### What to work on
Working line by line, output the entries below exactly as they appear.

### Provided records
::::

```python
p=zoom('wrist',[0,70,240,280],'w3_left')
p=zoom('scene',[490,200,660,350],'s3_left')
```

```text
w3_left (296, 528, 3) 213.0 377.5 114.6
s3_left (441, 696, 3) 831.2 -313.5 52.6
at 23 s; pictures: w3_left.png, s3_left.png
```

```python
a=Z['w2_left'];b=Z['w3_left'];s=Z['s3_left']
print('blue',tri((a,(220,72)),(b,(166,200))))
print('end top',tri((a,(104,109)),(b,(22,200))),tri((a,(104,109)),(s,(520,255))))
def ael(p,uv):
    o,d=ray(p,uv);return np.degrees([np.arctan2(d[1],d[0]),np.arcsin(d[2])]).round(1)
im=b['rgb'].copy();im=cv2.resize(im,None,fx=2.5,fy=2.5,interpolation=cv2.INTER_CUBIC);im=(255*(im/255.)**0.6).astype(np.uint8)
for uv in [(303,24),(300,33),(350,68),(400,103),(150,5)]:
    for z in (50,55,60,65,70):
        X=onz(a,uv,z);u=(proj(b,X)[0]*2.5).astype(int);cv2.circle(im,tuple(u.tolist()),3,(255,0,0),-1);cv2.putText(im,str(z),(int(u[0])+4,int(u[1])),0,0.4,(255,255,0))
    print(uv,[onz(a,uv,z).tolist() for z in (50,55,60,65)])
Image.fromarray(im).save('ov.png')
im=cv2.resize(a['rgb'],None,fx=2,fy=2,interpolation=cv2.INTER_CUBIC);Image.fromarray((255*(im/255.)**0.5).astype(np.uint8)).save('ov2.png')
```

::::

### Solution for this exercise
```python
p=zoom('wrist',[0,70,240,280],'w3_left')
p=zoom('scene',[490,200,660,350],'s3_left')
```

```text
w3_left (296, 528, 3) 213.0 377.5 114.6
s3_left (441, 696, 3) 831.2 -313.5 52.6
at 23 s; pictures: w3_left.png, s3_left.png
```

```python
a=Z['w2_left'];b=Z['w3_left'];s=Z['s3_left']
print('blue',tri((a,(220,72)),(b,(166,200))))
print('end top',tri((a,(104,109)),(b,(22,200))),tri((a,(104,109)),(s,(520,255))))
def ael(p,uv):
    o,d=ray(p,uv);return np.degrees([np.arctan2(d[1],d[0]),np.arcsin(d[2])]).round(1)
im=b['rgb'].copy();im=cv2.resize(im,None,fx=2.5,fy=2.5,interpolation=cv2.INTER_CUBIC);im=(255*(im/255.)**0.6).astype(np.uint8)
for uv in [(303,24),(300,33),(350,68),(400,103),(150,5)]:
    for z in (50,55,60,65,70):
        X=onz(a,uv,z);u=(proj(b,X)[0]*2.5).astype(int);cv2.circle(im,tuple(u.tolist()),3,(255,0,0),-1);cv2.putText(im,str(z),(int(u[0])+4,int(u[1])),0,0.4,(255,255,0))
    print(uv,[onz(a,uv,z).tolist() for z in (50,55,60,65)])
Image.fromarray(im).save('ov.png')
im=cv2.resize(a['rgb'],None,fx=2,fy=2,interpolation=cv2.INTER_CUBIC);Image.fromarray((255*(im/255.)**0.5).astype(np.uint8)).save('ov2.png')
```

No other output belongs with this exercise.